17th century stagecraft finds a modern outlet
Founded in 1985 by Marshall Pynkoski, the Canada-based Opera Atelier, responsible for the weekend performances, specializes in operas, ballets and dramas from the 17th and 18th centuries. This is the opera company’s second visit to Korea, after performing “Don Giovanni” in 2003.
The company researched Baroque operas in order to accurately recreate them. It adopted original instrumentation, singing techniques and use of rhetorical gesture. It also employed 17th century choreography, stage illumination, costumes and makeup.

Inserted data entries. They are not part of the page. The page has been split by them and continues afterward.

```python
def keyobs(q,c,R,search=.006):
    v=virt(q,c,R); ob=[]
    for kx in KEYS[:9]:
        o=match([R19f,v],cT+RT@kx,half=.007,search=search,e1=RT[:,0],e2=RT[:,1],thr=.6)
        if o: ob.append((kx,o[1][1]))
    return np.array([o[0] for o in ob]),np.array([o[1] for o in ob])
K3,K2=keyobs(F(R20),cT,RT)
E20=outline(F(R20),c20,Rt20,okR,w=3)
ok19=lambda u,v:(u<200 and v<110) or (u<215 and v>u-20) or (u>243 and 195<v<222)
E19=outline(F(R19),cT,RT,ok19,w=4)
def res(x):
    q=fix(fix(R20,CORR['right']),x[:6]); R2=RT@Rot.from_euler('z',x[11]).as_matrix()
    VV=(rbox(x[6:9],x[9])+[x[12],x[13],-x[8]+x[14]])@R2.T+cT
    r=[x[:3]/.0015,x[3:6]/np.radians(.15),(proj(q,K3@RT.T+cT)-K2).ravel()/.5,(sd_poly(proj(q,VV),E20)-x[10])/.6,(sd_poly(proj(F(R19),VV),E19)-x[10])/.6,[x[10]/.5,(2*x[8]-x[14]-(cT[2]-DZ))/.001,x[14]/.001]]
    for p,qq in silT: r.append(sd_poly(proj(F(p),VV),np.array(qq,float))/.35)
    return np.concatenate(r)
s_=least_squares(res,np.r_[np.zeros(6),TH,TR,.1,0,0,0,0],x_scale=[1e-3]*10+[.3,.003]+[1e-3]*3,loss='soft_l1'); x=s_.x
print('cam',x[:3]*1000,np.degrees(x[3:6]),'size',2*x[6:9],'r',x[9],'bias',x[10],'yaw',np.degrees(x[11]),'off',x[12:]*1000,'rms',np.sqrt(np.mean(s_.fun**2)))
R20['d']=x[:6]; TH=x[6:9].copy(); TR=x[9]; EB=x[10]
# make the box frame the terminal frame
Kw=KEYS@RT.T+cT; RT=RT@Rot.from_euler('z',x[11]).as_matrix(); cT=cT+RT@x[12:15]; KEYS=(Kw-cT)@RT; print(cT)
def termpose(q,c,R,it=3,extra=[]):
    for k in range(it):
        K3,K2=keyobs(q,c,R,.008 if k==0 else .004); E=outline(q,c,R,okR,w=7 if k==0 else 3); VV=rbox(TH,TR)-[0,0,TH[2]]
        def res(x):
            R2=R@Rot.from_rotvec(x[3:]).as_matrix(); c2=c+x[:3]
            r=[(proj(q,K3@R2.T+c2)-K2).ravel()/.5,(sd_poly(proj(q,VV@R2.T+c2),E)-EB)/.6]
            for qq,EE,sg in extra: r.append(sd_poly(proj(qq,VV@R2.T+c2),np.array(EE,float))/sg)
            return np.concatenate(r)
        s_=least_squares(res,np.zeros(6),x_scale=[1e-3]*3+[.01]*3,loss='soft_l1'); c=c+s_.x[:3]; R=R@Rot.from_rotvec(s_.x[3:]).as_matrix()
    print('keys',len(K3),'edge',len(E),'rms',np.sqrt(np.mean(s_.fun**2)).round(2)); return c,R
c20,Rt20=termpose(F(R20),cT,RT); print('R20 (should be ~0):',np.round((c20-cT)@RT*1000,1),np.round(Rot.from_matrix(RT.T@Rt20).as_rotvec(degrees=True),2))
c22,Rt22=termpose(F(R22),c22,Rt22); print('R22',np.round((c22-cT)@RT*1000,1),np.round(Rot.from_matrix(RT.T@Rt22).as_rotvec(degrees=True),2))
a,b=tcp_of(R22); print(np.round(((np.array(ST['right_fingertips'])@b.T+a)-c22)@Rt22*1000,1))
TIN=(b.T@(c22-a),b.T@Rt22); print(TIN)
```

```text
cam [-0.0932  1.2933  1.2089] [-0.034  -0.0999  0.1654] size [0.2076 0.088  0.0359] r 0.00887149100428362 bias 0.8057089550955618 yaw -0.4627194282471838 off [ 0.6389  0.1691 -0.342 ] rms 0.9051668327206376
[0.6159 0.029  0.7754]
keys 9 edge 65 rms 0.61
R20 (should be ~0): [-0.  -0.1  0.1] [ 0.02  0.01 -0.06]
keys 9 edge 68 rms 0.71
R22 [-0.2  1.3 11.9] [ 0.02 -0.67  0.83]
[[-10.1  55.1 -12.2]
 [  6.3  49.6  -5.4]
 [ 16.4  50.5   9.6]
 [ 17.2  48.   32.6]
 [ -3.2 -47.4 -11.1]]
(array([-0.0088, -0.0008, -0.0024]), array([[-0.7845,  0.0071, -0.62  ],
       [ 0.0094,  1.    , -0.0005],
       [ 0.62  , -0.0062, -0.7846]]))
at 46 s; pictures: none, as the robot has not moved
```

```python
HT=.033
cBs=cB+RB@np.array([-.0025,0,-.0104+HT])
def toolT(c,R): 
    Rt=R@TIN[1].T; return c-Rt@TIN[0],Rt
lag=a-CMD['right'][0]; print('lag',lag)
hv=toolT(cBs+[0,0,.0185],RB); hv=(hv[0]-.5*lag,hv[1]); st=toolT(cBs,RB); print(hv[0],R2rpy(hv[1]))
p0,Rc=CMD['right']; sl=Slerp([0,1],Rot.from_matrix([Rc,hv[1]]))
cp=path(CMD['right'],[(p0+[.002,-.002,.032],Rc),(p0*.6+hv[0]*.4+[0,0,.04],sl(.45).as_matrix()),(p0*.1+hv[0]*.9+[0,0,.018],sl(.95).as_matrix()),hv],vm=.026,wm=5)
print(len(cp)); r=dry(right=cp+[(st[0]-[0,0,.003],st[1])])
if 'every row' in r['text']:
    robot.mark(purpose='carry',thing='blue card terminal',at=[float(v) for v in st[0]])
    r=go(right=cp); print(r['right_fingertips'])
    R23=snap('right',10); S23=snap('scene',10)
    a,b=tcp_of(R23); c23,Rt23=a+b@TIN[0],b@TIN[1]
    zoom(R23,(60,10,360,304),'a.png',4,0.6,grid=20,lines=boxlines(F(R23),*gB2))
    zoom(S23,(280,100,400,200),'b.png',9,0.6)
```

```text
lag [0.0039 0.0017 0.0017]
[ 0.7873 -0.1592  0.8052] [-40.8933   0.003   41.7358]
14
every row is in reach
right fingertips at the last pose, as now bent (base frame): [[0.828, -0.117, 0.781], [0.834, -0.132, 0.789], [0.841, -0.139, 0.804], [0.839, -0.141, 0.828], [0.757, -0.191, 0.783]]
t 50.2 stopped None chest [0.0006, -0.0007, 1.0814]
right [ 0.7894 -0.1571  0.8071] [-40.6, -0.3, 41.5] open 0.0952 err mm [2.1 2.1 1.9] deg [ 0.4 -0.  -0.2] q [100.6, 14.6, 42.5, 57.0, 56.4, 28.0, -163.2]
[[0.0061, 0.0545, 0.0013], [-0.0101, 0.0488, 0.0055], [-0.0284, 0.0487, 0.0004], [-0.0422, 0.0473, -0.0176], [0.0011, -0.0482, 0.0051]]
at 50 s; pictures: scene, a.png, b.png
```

Opera Atelier has staged 25 17th and 18th century pieces by Monteverdi, Mozart and Lully. Its 2000 production of Lully’s Persee, which had not been performed since the 18th century, was praised as “the operatic event of the year,” by the Toronto Star. Since 1995, the company has been regularly invited to perform by the Houston Grand Opera and the Cleveland Opera.
Opera Atelier’s intent is not to recreate a particular historical performance but to use 17th and 18th century stagecraft and aesthetics in a way that makes them suitable for modern audiences.

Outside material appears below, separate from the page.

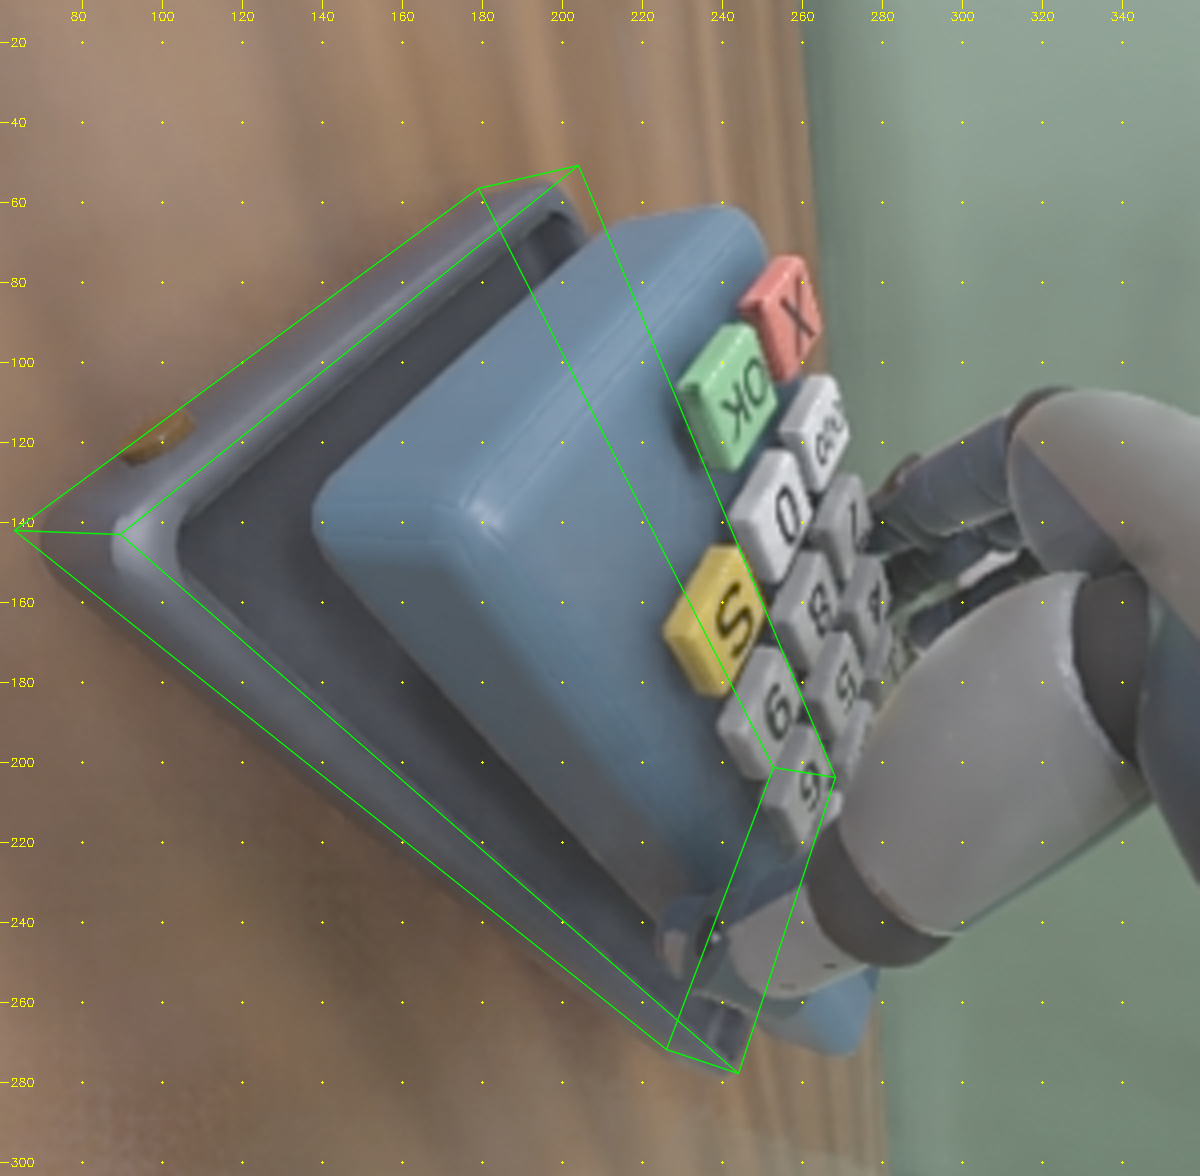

“I don’t like to use words like ‘authenticity’ and ‘recreation,’” Mr. Pynkoski said in a press meeting last week. “That is not our goal. Baroque opera is a fully realized art form, and I think it can be modernized with great success.”
“Acteon” will be performed first, in French (38 minutes), with Korean subtitles. After the intermission, “Dido and Aeneas” will follow in English (61 minutes), with Korean subtitles.